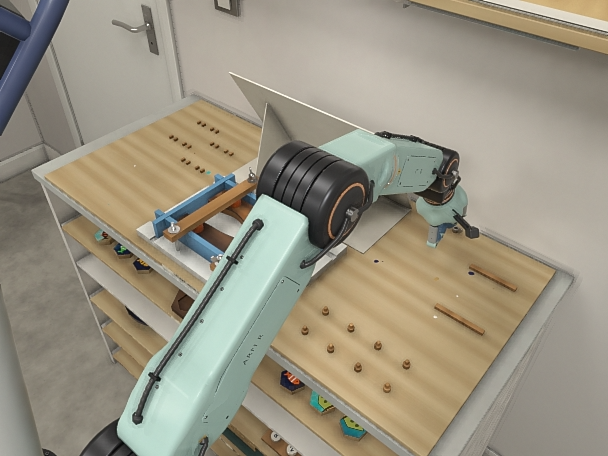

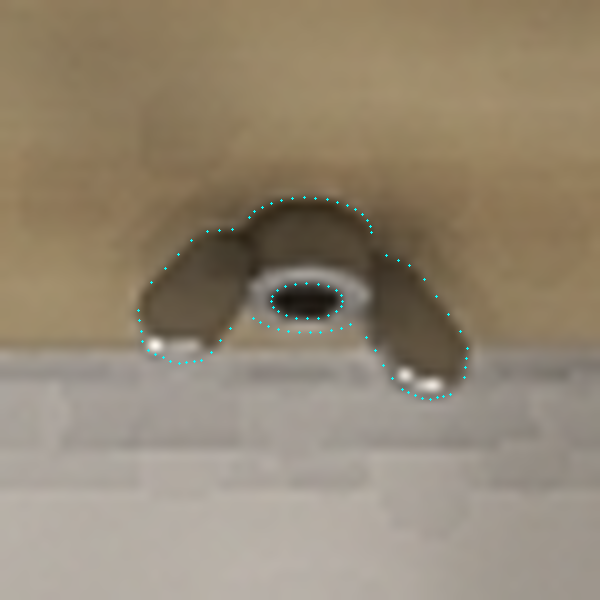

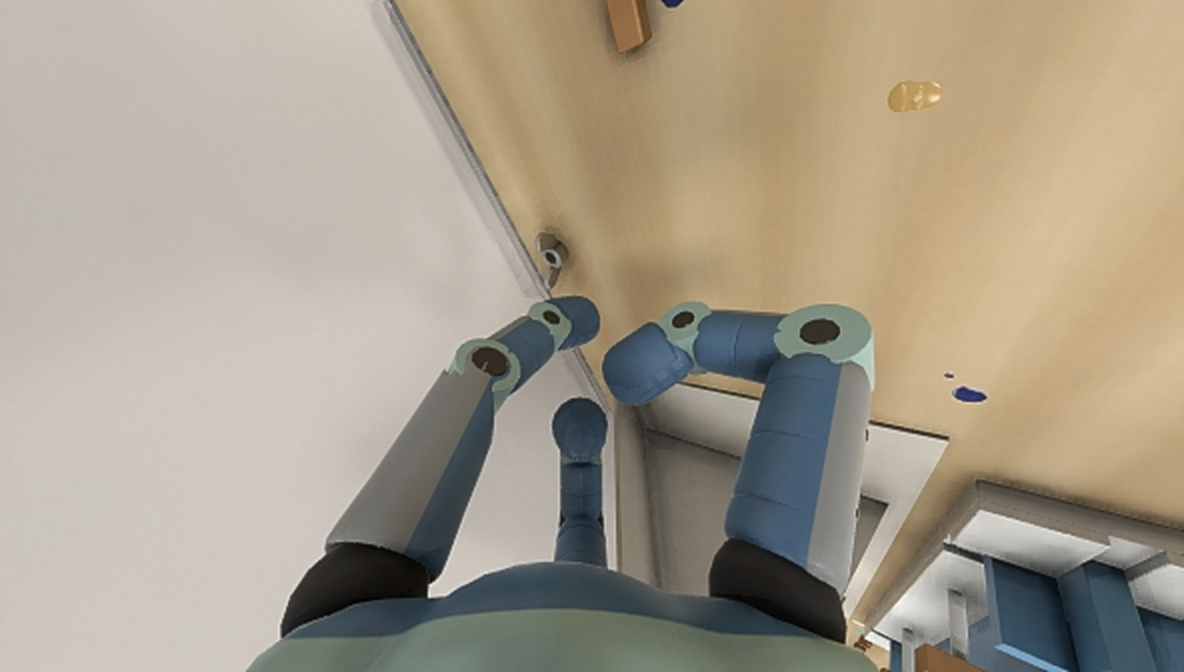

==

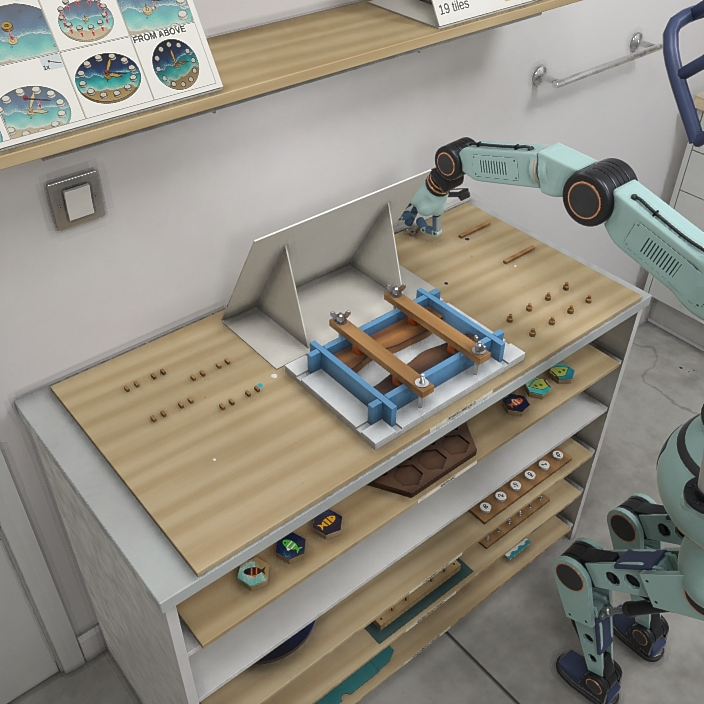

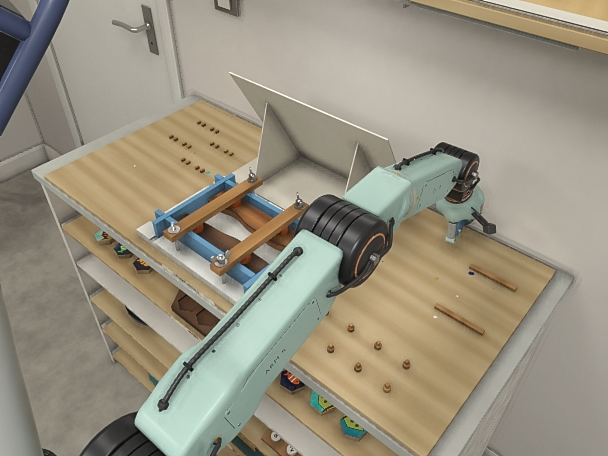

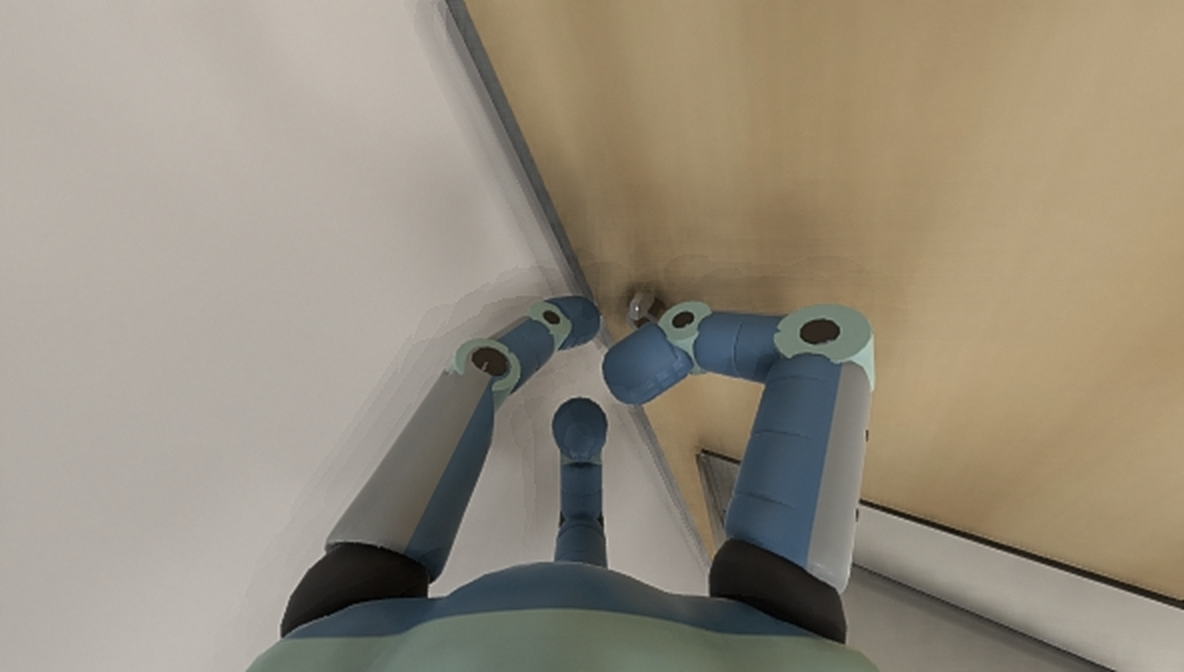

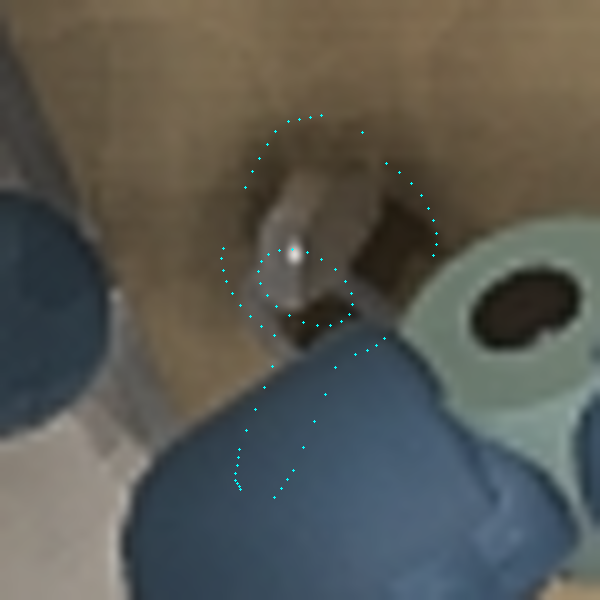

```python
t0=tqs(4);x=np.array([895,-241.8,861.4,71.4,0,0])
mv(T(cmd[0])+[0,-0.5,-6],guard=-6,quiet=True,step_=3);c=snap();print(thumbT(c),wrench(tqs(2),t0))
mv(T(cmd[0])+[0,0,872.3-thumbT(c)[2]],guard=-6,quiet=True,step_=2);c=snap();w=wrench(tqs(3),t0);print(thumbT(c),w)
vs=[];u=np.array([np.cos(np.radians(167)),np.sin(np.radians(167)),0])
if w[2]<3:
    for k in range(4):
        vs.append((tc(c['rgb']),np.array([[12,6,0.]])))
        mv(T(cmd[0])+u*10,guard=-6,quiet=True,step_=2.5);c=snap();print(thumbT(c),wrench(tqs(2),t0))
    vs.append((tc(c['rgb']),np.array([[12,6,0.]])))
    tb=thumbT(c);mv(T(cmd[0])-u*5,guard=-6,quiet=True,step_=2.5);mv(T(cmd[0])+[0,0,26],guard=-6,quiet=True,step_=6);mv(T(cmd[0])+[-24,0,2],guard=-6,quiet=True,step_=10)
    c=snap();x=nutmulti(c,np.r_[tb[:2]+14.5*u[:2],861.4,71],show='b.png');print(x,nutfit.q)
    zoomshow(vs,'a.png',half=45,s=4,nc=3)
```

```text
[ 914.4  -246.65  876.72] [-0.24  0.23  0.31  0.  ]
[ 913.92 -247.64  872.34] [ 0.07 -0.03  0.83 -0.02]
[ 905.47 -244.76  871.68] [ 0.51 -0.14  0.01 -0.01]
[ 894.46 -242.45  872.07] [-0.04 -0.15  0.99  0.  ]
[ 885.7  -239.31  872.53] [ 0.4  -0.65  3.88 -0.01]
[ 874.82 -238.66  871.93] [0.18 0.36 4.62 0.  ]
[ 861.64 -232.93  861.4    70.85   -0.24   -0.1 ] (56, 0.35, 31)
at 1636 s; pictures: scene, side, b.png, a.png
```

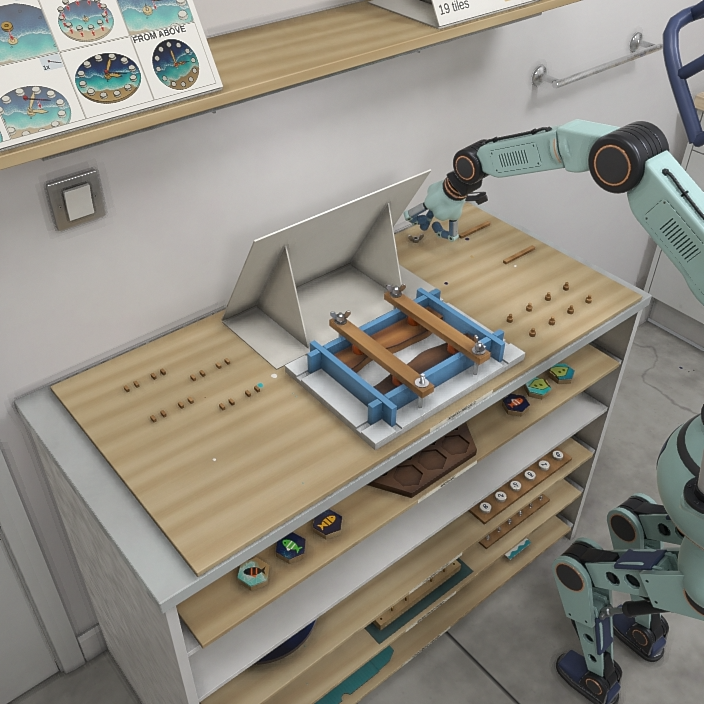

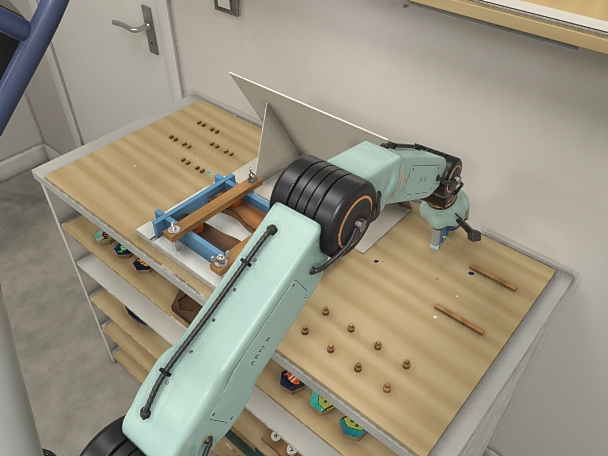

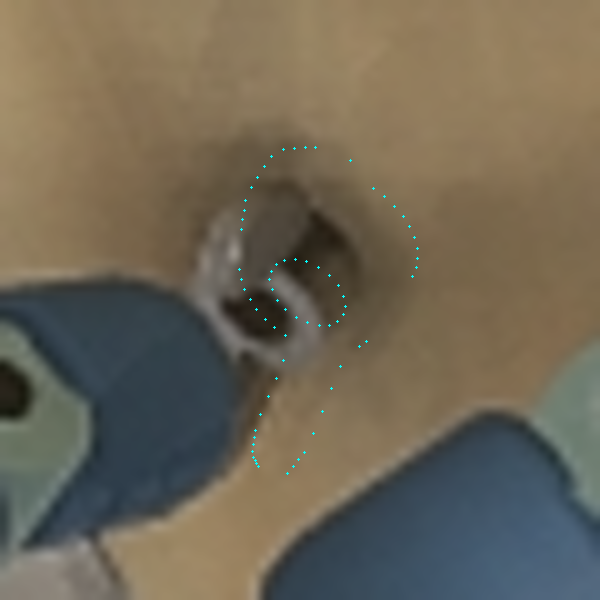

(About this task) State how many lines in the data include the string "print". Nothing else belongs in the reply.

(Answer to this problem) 4